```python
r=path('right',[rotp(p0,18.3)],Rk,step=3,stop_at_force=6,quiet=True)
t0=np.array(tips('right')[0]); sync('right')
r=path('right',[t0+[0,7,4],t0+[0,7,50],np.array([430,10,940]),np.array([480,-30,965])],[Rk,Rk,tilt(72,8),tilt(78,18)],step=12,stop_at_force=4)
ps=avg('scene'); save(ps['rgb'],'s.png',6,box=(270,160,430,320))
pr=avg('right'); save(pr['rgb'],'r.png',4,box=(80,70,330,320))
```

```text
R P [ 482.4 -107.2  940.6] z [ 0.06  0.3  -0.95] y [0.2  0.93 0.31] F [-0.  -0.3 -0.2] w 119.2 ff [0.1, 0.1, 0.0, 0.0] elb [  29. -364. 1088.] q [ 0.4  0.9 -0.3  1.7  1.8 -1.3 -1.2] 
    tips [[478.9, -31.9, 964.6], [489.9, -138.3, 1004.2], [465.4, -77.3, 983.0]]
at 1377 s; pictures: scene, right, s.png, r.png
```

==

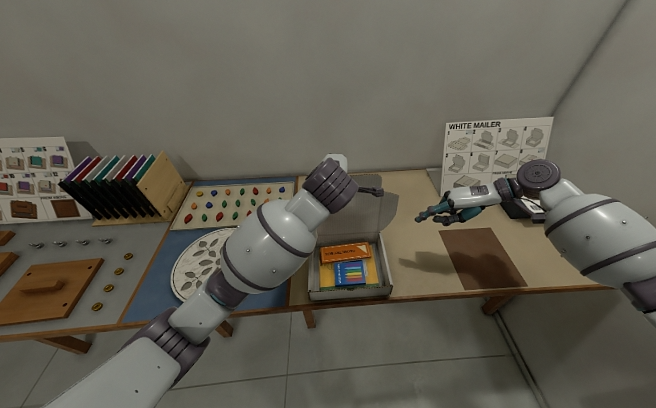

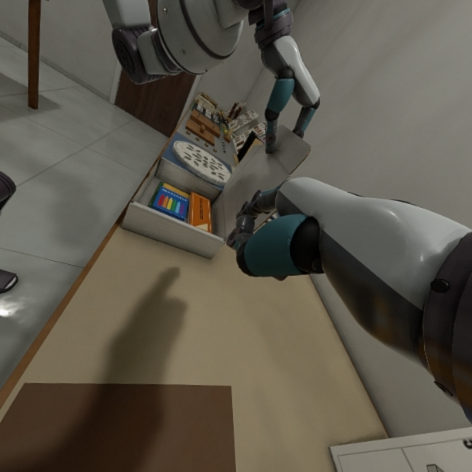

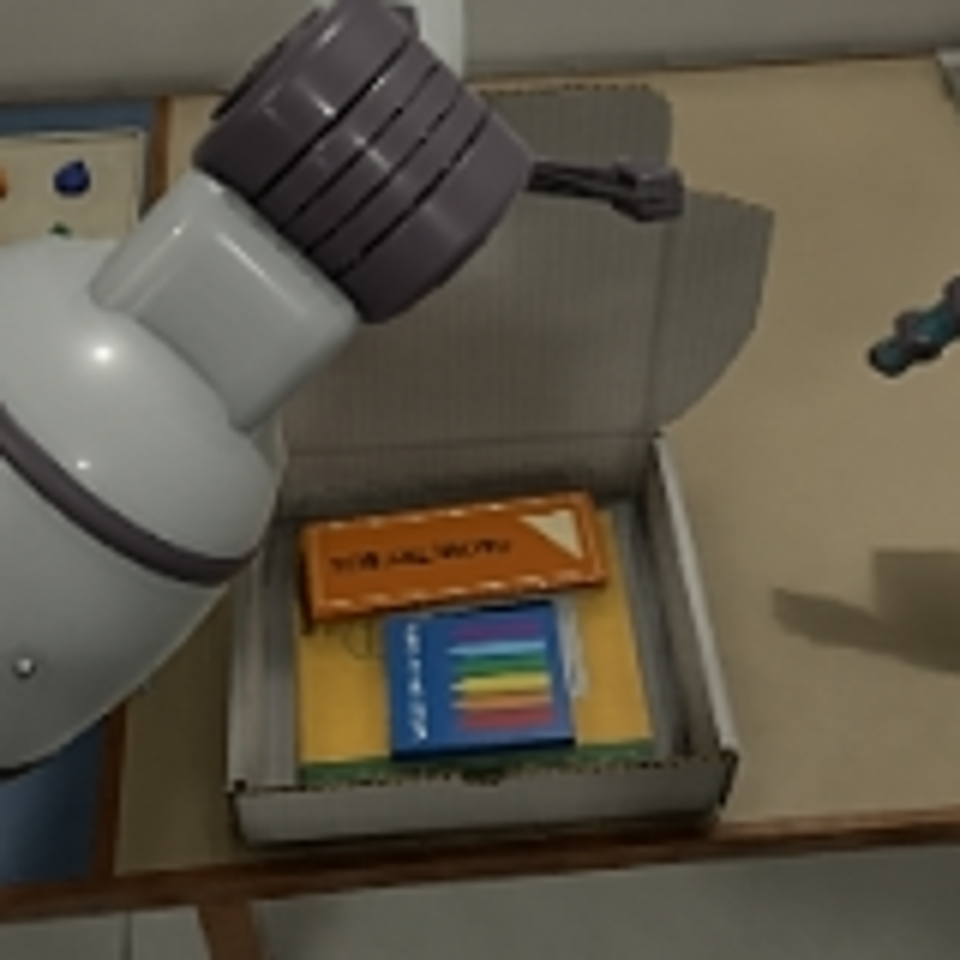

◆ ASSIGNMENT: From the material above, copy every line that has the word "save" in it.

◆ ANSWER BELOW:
ps=avg('scene'); save(ps['rgb'],'s.png',6,box=(270,160,430,320))
pr=avg('right'); save(pr['rgb'],'r.png',4,box=(80,70,330,320))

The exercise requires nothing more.